Let’s face it, all of us have asked ourselves, ‘why do we have to go through all this’?
Why are we thrown into this world, without any of us ever been asked about it, only to end up dead?
Well, I haven’t got an answer to this particular question. Sorry for getting your hopes too high.
But, thanks to a friend of mine, I’ve just found the answer to the next best one.
‘Now, if we’re already here, is there anything that we can do about it?’
The gamut of a potential answer to this question runs from ‘end it this very minute’ to ‘let’s do our best, which ever that might be’.
‘End it this very minute’ has the obvious plus of avoiding any additional suffering to that already experienced – and we pretty much know what we can expect as we’ll be getting older, and the equally obvious minus that no one knows what tomorrow will bring.
Literally.
Who amongst us knew, thirty five years ago, that communism will fall? With a bang!
Who amongst us knew, thirty years ago, that the internet will allow us to exchange ideas so fast, across so much of the world?
Who amongst us knew, five minutes ‘before’, who was the soul-mate each of us have been so happy to share everything with since ‘that happy moment’?
OK, let’s do our best then.
But what is this ‘best’?
How can we define it?!?
To each, their own…
It was exactly here that my friend’s input was invaluable.
“Curiosity is an important source of wisdom, but nowhere near as important as pain.”
The very moment that I was reading this, my fingers started to itch:
“I’m afraid both are ‘equally’ important.
The way I see it, curiosity and pain are, intellectually speaking, very similar to man and woman. You cannot have wisdom without a ‘healthy’ dose of both curiosity and pain, just as you cannot possibly conceive a child without enough of both man and woman.
Furthermore, the kind of wisdom/child you end up with depends heavily on how well both factors manage to cooperate in their ‘discourse’. Not to mention how important is the ‘environment’ where wisdom is ‘attempted’ and ‘child’ is raised.
In this sense, curiosity and pain are just as equal as man and woman are equal.
Or should I say ‘so complementary that neither of them can fulfill their meaning if the other is absent’?”
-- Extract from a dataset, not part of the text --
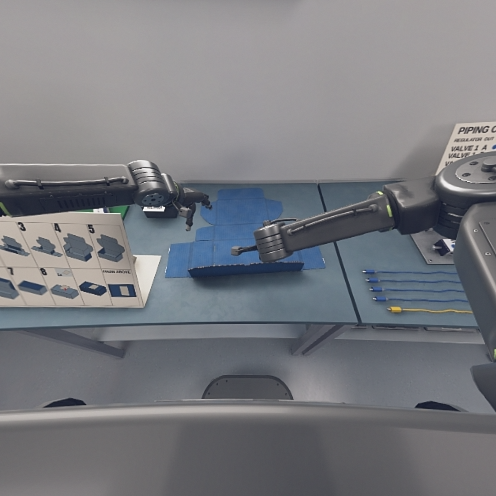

What about those who cannot/want not to have children? Am I implying they’re wasting their lives?
And what about the few who cannot even comprehend the concept of wisdom? Are they to be ‘set aside’?!?
Basically, these are the only two things over which we have the slightest degree of control.
To give birth – to the next generation of humans, and to learn. To add something to the accrued understanding which is known as ‘culture’.
As more and more of us will learn to encourage ‘curiosity’ – their own as well as that of others?
As more and more of us will train themselves to apply only the least amount of ‘curative pain’ whenever they are in control?
As more and more of us will understand that in so many instances both curiosity and pain are more a matter of chance than of ‘due diligence’, and, as a consequence of their newly found understanding, will be more willing to extend a helping hand to both curious and painful?
Another friend of mine had mentioned a Russian proverb – his translation, I don’t speak the language.
“Do not try “raising/shaping” your kids.
Whatever you do, they’ll still grow to resemble you.Educate/shape yourself.”
This way we’ll contribute both to the future of mankind and to our own.
It’s a lot nicer, and safer too, to live among people who entertain an atmosphere of mutual respect amongst all of them than to attempt to survive in a ‘top dog takes all’ ‘urban jungle’.